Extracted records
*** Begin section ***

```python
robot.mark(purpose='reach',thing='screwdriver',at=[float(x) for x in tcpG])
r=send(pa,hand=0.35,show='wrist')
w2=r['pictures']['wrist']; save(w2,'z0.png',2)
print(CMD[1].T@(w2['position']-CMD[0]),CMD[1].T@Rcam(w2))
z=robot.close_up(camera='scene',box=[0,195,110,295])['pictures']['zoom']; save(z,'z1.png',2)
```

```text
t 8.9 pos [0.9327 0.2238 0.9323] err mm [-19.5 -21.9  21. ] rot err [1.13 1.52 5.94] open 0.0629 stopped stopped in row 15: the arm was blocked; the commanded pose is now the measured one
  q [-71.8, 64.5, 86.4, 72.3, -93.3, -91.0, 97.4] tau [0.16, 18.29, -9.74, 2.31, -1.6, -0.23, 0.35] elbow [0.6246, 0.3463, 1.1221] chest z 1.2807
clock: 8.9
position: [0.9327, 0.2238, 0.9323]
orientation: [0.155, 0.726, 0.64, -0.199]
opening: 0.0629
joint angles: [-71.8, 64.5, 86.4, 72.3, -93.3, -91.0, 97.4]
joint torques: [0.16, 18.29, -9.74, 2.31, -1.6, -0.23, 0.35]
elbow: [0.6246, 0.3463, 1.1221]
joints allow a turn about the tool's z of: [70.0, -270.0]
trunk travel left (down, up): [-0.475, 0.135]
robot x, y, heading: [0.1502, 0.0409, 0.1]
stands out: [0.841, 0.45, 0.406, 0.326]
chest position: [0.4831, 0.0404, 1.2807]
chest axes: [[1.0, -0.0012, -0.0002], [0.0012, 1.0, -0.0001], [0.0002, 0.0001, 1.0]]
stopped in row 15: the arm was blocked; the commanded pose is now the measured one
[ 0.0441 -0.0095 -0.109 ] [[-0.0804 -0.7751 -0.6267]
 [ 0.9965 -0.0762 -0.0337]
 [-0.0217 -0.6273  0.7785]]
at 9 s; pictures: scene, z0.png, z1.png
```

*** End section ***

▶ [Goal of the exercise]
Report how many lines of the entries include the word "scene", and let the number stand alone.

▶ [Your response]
2